Дешевый серебряный медальон, купленный в Ковент-Гардене во время ее с Генри поездки в Лондон. Элизабет загляделась на него у какого-то прилавка. Заметив, что медальон ей нравится, Генри настоял, чтобы она приняла его в качестве подарка ко дню рождения.

- О медальоне я знаю, - нетерпеливо оборвал ее Куинн. - Ну а серьги?

- Серьги? - Она непонимающе взглянула на него. - Какие серьги?

Куинн вытащил из кармана куртки мягкий кошелек и, что-то вынув из него, протянул на ладони сережки в виде двух русалок, которые накануне вытащил у нее из ушей.

Столько произошло с тех пор, что она совсем забыла про них.

- Правда прелестные? - Он пристально вглядывался в ее лицо. - Необыкновенно тонкая работа.
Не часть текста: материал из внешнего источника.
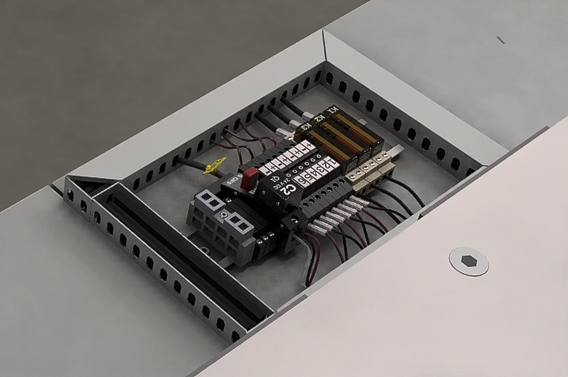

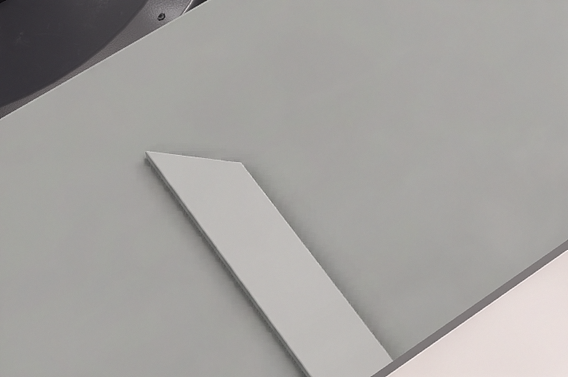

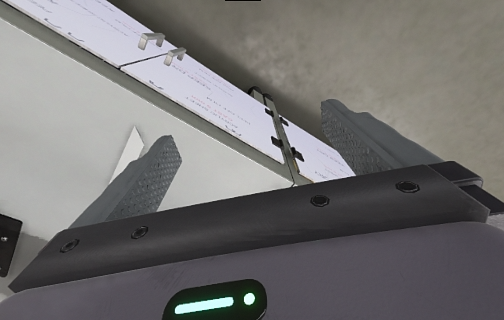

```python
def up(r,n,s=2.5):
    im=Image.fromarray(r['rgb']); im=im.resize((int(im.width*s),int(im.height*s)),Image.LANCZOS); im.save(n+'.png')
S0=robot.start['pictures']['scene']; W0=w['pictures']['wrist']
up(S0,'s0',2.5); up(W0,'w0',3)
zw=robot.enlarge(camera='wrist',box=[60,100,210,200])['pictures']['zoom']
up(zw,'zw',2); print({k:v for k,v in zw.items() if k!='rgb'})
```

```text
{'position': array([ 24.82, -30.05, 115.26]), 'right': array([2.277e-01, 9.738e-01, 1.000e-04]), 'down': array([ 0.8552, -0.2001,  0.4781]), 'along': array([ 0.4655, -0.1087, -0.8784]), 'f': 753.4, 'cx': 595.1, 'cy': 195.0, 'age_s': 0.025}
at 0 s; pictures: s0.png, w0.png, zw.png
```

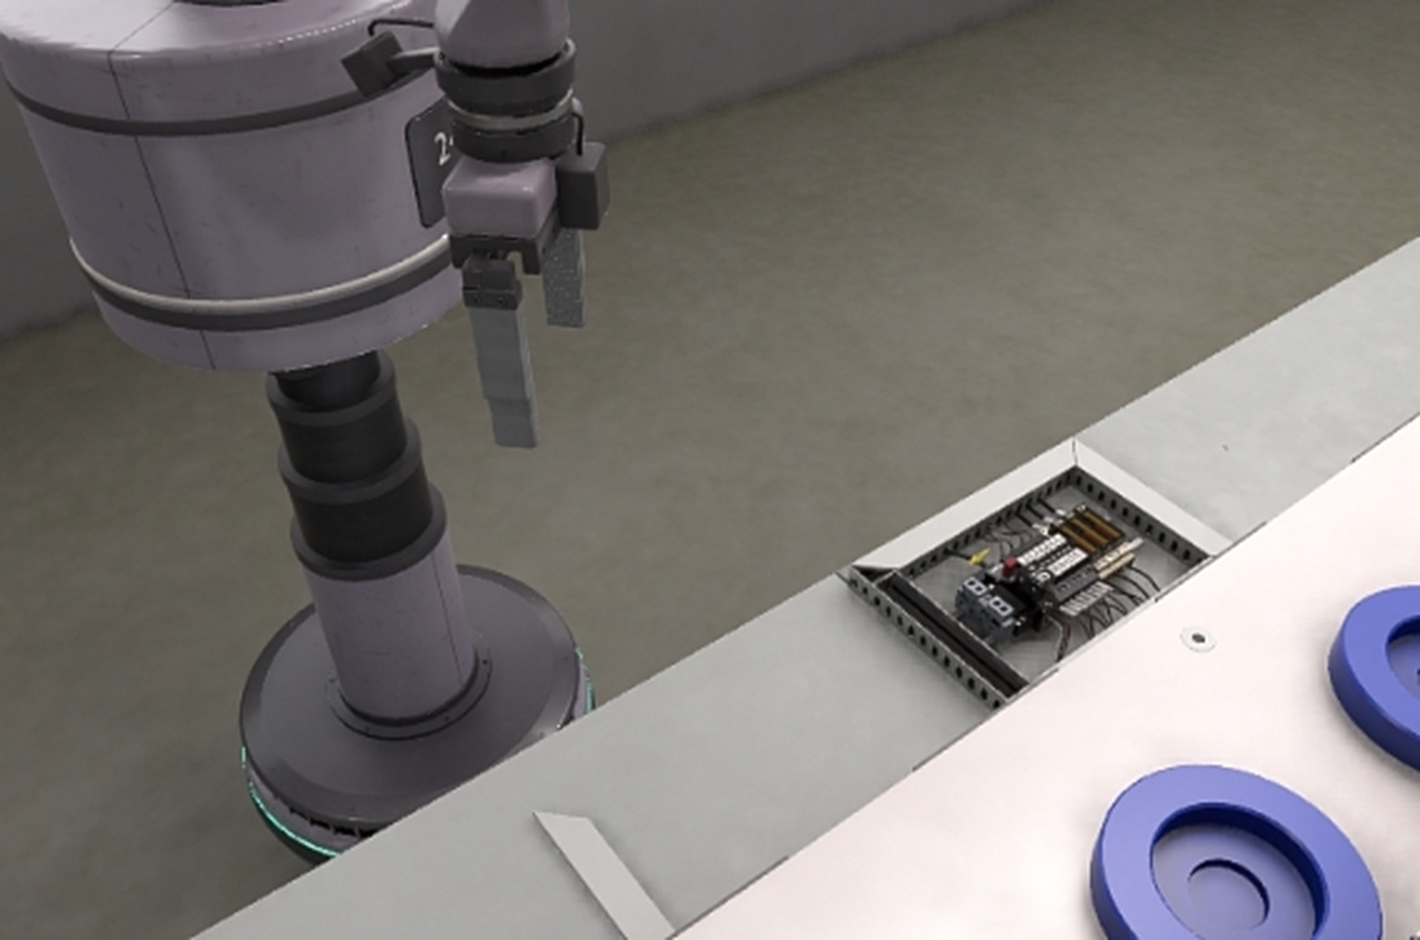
- Пожалуй, - согласилась она, - но при чем тут Генри?

Будто не услышав вопроса, он заметил:

- Я не видел, чтобы ты их носила, когда мы только познакомились.

- Тогда у меня их не было.

- Или ты их прятала.

- Прятала? Зачем мне было их прятать?

- Чтобы я не узнал, что Генри подарил их тебе.

- Генри мне их не дарил.

- Ты отрицаешь это?

- Конечно!

- Тогда откуда они у тебя? Ты говорила, что твоя семья бедна, а таких украшений на базаре не купишь.

Она вспыхнула.

- Не твое дело, откуда они у меня! Отдай сейчас же.
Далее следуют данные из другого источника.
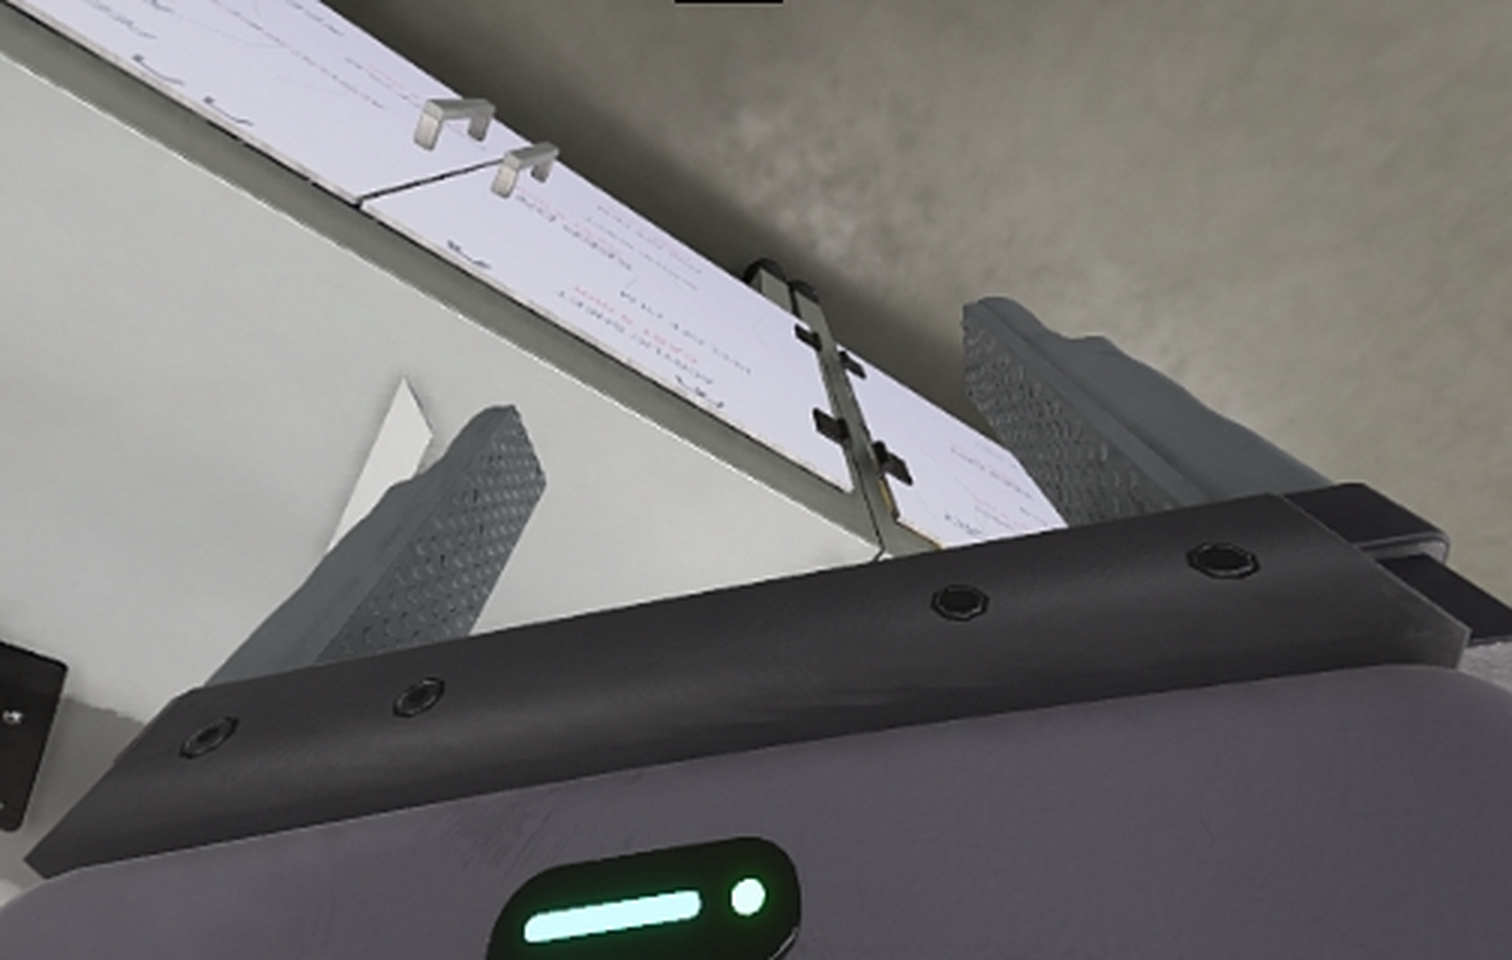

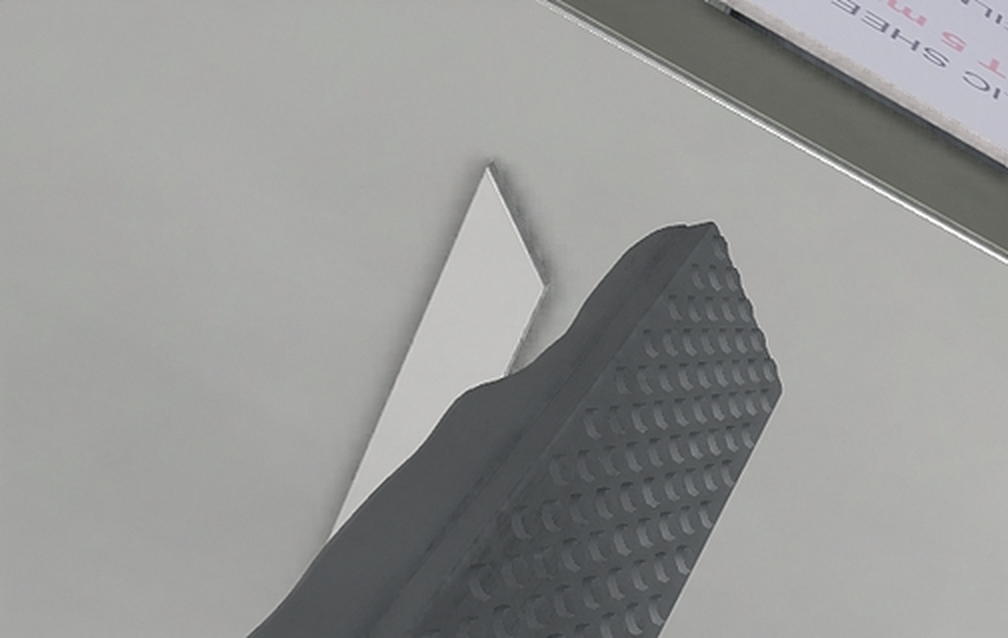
- Нет уж. - Не обращая внимания на ее возмущенный протест, он положил их обратно в кошелек. - Мне надо кое-что проверить. Если Генри тебе их не дарил…

- Нет, не дарил, - со злостью перебила она.

- …а сказать, откуда они, ты не хочешь… значит, ты взяла их сама.

Элизабет потрясенно уставилась на него.

- Взяла? То есть украла? Да как ты смеешь! - Возмущение душило ее.

- Если окажется, что я не прав, я извинюсь перед тобой, - ровно произнес он. - Хотя мне вряд ли придется извиняться - слишком хорошо я тебя знаю.

- Может быть, тебе и кажется, что ты хорошо меня знаешь, но я не воровка!

- То есть Генри тебе их все-таки подарил?

- Я же сказала, нет… - Терпеть все это больше не было никаких сил. Элизабет решительно поднялась. - Я иду спать. - И направилась к двери.

- Ты позволишь задержать тебя на минутку? - Что-то в его голосе заставило ее резко остановиться. - Тебе это может пригодиться.

Она обернулась и увидела, как он протягивает руку за письменный стол и достает небольшой чемоданчик. Это был ее чемоданчик.

- Где ты его взял? - Изумлению Элизабет не было предела.

- Нашел у тебя в шкафу, сегодня утром. Пока ты была в ванной, я не терял времени и кое-что собрал на тот случай, если нам придется остаться здесь ночевать.

Она захлебнулась от такой наглости.

- Значит, ты все это подстроил.

- Мне казалось, что этот вопрос ты уже для себя решила.

- А вот и доказательство! Зачем тебе это понадобилось?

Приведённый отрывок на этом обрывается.